A Few Words From Dale…
This Sunday our text is the Beatitudes. While they are familiar–these brief blessings over unlikely characters–the church hasn’t known what to do with them across the centuries.
Some see the Beatitudes as virtues and remake them into rules. But that doesn’t work. I mean, how can one try to be meek or mournful, for example? These are not things you aspire to. You either are or aren’t. Then other preachers have explained them as idealistic commandments, reserved for the super-religious, not you and me. I mean, most of us are never “persecuted for righteousness sake.” Yes, this is equally unsatisfactory. Jesus addressed the masses, the common people, as he gave the Sermon on the Mount.
Maybe we need to relax a bit and listen more closely to the gift Jesus is trying to give us. This Sunday I will take an alternative approach. One focusing more on Jesus as Teacher than this poetic keynote entry into the Sermon on the Mount as a wise ethical teaching.
As is true generally with the Bible, so it is also true of the Beatitudes: it’s not about what we do with them, it’s more about what they will do with us—if we would only let them have their way with us. The Beatitudes let us see the world as God sees rather than as we see.

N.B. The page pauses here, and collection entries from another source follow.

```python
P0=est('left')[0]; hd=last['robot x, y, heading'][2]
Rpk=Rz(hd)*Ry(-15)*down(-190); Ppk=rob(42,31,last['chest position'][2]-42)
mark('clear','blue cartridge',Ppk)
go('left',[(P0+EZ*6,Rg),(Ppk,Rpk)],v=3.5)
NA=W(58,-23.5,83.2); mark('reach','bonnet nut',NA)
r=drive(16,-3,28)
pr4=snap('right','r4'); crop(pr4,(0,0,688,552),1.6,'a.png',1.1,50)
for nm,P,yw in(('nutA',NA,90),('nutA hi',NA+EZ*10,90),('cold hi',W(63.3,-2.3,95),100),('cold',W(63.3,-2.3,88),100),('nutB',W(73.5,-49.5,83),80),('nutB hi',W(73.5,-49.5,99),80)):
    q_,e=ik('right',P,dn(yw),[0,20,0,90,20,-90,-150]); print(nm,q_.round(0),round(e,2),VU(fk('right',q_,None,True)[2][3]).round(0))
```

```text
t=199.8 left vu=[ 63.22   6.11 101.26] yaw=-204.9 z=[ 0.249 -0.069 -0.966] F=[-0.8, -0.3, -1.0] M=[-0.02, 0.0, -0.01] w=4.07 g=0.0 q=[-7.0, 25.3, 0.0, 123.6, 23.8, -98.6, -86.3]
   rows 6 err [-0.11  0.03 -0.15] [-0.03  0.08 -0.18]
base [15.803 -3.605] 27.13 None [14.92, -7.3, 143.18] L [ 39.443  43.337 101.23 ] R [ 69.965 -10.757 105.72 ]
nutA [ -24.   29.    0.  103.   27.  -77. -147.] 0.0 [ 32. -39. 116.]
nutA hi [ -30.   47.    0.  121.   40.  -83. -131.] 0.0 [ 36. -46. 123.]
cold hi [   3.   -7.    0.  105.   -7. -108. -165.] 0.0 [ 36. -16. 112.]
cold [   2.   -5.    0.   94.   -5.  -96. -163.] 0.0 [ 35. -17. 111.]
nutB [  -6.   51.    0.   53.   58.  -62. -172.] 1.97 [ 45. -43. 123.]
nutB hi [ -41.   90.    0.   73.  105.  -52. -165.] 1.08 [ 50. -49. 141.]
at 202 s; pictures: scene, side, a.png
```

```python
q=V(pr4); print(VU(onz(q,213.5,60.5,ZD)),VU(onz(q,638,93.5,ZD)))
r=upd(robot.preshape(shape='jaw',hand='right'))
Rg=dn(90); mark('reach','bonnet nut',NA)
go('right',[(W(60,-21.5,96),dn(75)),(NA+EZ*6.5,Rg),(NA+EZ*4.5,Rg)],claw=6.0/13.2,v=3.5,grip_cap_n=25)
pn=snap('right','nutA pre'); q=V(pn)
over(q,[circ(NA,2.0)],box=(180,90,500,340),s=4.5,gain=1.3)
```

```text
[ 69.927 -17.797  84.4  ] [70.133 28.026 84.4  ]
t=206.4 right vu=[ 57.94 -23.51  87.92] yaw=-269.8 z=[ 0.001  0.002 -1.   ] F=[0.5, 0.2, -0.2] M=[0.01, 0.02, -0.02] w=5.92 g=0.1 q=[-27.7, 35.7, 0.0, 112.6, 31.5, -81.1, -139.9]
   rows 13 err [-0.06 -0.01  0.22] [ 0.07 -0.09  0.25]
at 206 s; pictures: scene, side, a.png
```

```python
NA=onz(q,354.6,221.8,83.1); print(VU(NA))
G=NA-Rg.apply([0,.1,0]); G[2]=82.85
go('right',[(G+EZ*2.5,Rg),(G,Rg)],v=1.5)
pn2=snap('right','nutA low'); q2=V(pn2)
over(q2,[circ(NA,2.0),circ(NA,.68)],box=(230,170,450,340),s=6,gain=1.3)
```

This is important because we carry with us false ideas of failure, false ideas of success. Who are the winners? Who are the losers? Jesus would turn our heads around on this.
Prof. Richard Lischer argues that the Beatitudes are not virtues to be lifted up or rules to be obey but “a few snapshots of what God’s new world looks like.” The Beatitudes are Jesus’ attempt, with visionary images, to bring closer the reign of God found within us.
Of course, the world is not yet close to being the world God would have it be, so Jesus pulls the curtain back to give us glimpses, pictures of the life God wants for is in Christ.
I hope you can be with us. And don’t forget your food offerings for Soup-or Bowl Sunday.